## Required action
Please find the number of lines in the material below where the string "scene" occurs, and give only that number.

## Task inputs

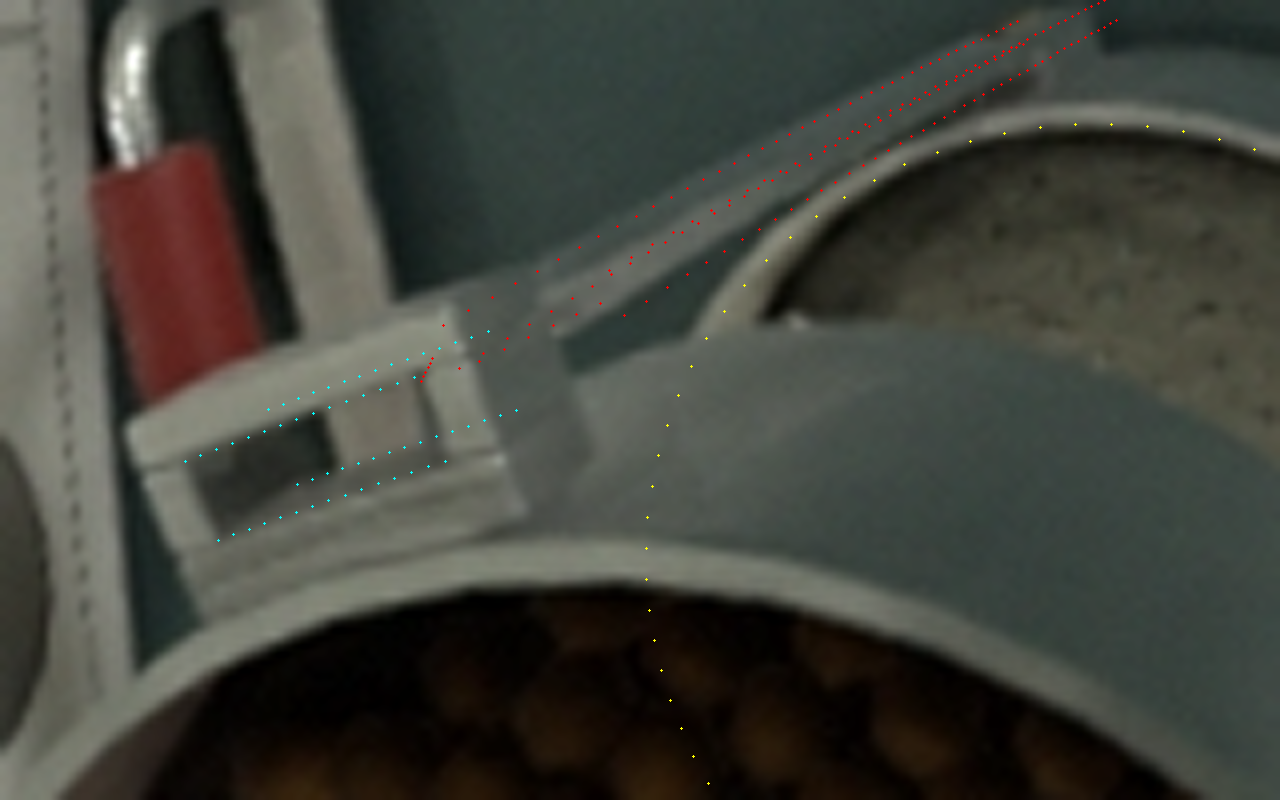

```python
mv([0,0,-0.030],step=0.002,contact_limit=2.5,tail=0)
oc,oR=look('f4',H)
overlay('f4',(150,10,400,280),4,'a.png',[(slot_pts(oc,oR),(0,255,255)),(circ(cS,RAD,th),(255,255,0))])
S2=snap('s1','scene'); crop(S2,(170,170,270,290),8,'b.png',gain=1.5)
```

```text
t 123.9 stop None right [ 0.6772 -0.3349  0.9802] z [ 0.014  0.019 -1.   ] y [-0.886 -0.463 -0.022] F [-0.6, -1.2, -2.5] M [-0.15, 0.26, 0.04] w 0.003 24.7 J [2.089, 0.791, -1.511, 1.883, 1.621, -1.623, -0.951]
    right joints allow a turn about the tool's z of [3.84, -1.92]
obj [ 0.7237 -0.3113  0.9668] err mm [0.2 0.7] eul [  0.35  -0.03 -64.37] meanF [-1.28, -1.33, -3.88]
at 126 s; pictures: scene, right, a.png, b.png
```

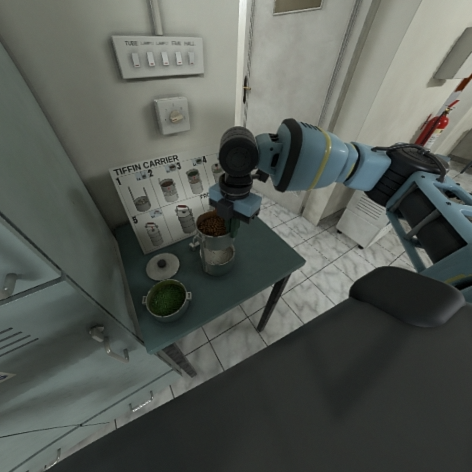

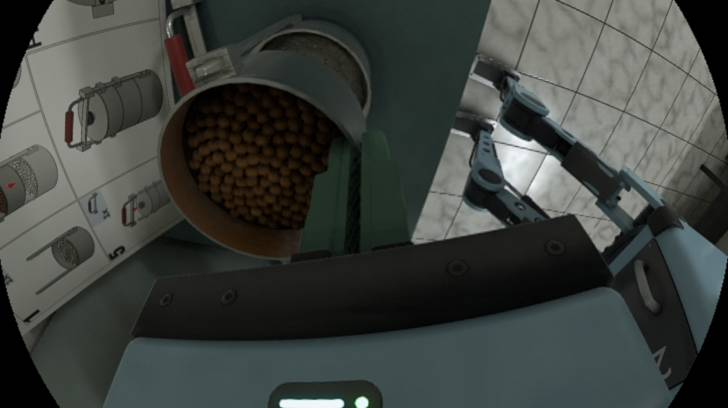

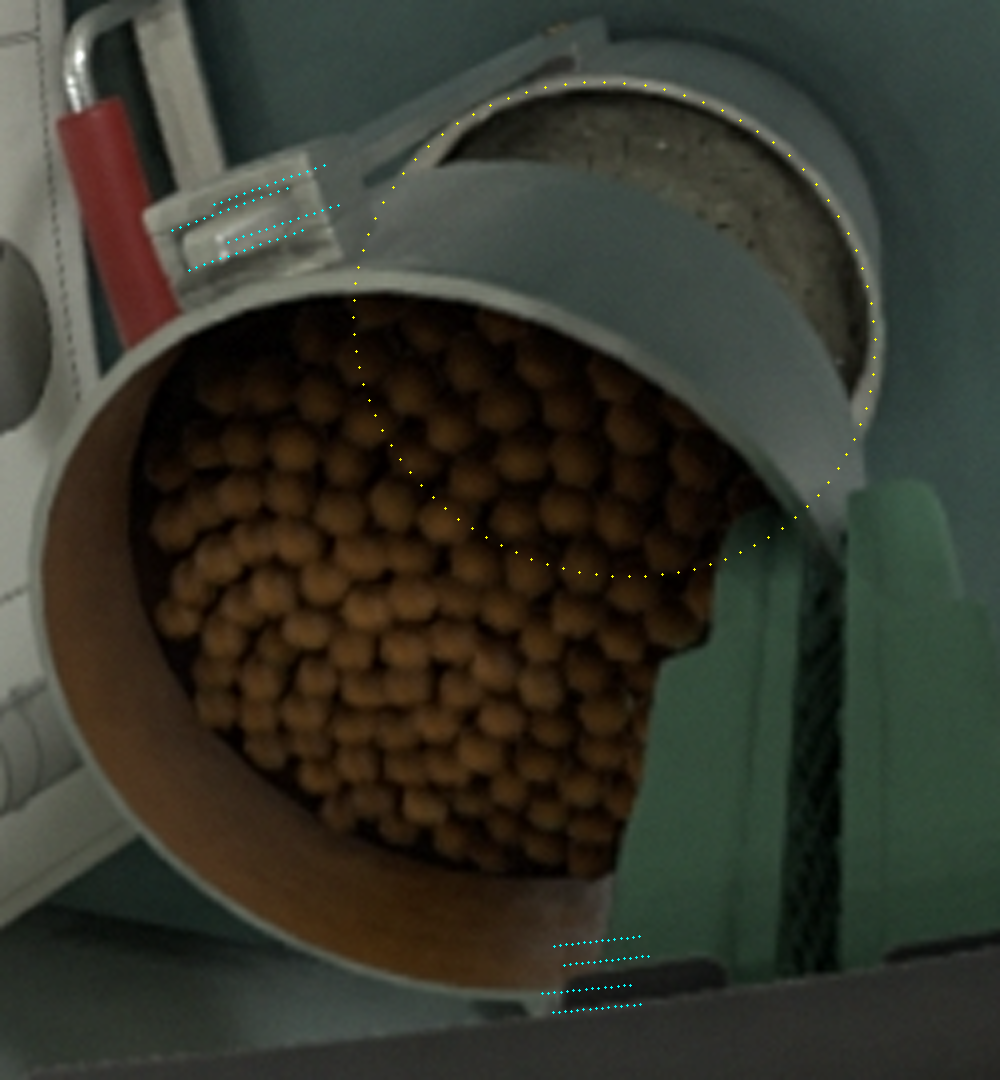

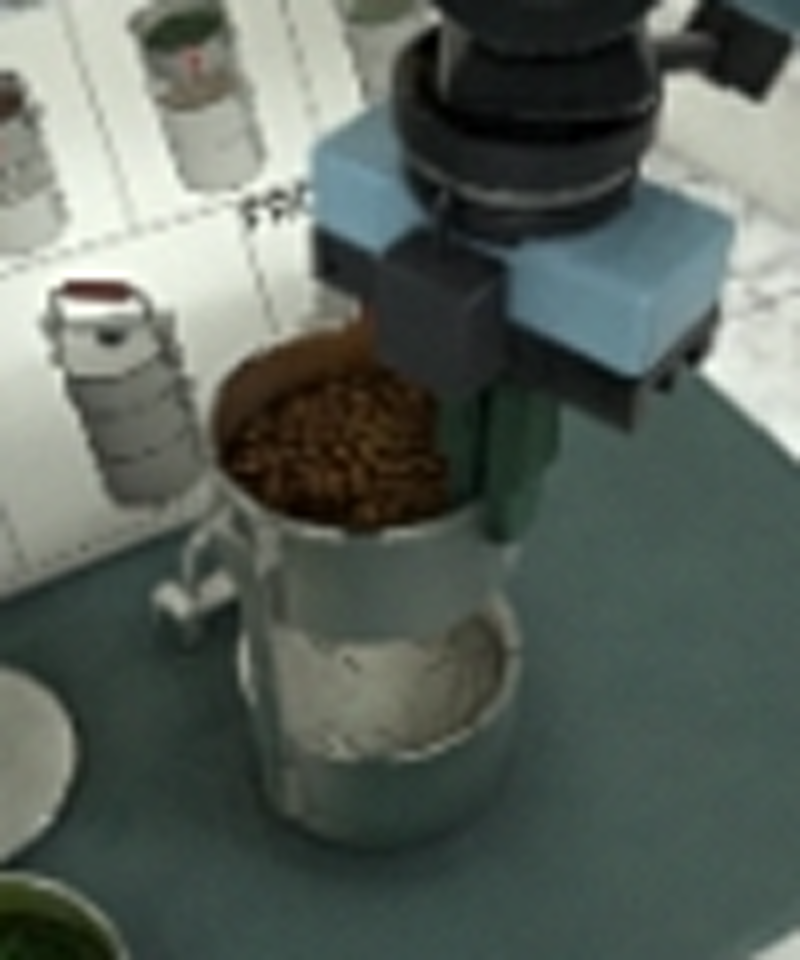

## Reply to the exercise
2